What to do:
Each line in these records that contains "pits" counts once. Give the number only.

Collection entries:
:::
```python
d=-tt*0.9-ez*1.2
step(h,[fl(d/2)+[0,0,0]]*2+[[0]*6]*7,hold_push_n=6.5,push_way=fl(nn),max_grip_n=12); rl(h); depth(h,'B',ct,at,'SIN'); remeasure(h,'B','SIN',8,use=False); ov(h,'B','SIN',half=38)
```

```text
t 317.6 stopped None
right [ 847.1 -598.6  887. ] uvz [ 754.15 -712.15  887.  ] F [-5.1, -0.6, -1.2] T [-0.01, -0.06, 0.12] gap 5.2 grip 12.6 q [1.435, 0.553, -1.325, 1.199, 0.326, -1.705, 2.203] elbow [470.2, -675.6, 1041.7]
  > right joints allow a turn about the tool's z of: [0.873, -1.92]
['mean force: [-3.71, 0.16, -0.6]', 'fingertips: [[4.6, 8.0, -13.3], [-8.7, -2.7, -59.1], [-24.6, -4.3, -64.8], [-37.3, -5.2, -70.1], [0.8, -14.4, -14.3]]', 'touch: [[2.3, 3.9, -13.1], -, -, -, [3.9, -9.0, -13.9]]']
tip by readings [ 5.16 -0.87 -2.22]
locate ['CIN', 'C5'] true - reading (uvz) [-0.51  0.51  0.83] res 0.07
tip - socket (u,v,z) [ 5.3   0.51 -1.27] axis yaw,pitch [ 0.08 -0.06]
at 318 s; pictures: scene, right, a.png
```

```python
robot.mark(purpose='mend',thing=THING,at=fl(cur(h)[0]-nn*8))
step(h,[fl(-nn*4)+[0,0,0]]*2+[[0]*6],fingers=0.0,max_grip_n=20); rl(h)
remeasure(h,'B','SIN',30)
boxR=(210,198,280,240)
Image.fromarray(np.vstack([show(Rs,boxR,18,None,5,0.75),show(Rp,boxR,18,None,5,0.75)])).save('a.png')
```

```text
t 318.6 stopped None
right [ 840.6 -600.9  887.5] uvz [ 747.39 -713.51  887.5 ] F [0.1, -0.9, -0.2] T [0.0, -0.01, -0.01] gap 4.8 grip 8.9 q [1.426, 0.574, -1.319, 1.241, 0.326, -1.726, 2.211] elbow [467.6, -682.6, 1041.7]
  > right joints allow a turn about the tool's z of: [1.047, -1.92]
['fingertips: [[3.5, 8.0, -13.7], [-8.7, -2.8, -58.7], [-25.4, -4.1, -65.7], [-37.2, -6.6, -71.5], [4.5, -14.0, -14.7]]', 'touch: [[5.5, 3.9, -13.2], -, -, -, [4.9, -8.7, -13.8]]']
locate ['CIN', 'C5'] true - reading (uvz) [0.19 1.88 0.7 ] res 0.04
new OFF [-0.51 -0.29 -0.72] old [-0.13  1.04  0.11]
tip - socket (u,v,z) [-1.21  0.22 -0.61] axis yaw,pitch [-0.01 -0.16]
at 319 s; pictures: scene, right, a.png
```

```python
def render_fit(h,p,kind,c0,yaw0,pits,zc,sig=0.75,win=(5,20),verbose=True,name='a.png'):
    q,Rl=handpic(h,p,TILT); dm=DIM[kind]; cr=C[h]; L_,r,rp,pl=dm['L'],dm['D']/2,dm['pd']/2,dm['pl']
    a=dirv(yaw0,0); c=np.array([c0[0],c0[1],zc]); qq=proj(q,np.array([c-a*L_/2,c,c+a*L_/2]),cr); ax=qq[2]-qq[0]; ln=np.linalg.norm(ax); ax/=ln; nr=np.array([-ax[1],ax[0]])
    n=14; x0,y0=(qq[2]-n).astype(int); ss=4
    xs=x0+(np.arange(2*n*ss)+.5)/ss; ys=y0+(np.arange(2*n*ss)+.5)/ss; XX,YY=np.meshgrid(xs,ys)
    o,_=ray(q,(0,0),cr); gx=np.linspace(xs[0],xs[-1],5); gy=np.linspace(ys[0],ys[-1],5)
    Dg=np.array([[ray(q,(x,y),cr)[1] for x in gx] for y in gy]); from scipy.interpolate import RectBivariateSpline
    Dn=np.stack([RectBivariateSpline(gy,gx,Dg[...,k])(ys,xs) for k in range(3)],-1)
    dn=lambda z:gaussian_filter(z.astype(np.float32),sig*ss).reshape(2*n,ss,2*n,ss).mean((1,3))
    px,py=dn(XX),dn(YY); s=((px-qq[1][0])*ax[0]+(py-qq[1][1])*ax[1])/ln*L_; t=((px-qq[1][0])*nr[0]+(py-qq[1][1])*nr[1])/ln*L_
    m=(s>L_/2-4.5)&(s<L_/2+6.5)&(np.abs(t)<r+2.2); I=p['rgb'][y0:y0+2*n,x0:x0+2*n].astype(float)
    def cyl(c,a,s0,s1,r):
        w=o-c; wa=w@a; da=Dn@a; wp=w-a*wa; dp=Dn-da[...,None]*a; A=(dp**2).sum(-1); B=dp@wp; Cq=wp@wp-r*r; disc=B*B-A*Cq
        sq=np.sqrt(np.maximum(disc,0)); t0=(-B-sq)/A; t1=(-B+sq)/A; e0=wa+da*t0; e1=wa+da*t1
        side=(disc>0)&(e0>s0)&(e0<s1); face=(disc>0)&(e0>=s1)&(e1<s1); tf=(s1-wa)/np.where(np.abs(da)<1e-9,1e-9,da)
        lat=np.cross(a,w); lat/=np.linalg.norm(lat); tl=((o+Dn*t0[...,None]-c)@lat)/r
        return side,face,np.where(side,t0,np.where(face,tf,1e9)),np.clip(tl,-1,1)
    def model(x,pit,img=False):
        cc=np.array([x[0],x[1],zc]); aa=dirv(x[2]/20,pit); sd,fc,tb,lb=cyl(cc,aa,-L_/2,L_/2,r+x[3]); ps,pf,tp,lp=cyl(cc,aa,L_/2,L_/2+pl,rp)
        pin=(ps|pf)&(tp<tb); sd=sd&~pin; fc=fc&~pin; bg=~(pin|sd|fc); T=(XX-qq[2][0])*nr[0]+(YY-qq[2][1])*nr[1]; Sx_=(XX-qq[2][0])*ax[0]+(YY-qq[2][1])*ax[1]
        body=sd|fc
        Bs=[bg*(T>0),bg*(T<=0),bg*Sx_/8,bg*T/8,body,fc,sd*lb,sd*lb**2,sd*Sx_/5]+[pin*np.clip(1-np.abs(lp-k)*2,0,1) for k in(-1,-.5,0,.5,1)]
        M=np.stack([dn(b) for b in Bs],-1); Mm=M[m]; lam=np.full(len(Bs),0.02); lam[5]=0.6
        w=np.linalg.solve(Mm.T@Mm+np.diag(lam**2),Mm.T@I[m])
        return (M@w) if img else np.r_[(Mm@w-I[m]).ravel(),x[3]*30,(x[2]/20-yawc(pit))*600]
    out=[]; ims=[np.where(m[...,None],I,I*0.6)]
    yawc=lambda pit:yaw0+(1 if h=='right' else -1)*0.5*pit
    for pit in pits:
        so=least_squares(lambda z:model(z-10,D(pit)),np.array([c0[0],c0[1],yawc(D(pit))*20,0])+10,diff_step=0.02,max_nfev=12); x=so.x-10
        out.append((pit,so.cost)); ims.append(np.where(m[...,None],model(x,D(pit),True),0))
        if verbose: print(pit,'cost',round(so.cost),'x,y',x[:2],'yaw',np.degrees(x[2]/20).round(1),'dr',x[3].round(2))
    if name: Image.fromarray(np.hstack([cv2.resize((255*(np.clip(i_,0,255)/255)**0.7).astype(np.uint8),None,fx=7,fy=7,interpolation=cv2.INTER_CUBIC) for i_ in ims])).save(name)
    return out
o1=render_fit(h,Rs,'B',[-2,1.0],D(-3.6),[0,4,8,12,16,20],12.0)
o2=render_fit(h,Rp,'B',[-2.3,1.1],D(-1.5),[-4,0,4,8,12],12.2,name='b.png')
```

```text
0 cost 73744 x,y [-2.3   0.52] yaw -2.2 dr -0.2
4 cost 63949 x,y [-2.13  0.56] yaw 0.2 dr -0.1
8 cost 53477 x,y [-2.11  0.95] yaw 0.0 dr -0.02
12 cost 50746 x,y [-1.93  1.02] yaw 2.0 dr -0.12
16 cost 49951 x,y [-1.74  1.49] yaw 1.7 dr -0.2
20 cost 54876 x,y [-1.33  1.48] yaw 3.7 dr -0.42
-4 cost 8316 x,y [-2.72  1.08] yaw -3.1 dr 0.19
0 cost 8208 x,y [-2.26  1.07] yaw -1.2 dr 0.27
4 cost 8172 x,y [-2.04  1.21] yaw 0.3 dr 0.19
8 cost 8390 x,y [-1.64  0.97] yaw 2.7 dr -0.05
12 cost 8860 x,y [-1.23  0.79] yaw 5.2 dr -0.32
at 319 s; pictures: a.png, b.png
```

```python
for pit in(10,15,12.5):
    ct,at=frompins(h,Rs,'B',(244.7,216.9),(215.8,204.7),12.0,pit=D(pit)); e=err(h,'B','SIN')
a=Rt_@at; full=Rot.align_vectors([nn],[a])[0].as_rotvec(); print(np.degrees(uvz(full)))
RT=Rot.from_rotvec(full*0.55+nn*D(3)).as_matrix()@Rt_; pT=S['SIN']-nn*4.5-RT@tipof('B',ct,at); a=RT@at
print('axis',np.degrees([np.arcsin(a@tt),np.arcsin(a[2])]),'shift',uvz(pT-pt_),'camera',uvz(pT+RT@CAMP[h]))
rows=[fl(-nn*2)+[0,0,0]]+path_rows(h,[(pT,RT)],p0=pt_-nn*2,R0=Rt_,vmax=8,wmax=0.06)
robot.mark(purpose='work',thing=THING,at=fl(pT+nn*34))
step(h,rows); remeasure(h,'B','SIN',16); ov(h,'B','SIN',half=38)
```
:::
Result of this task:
2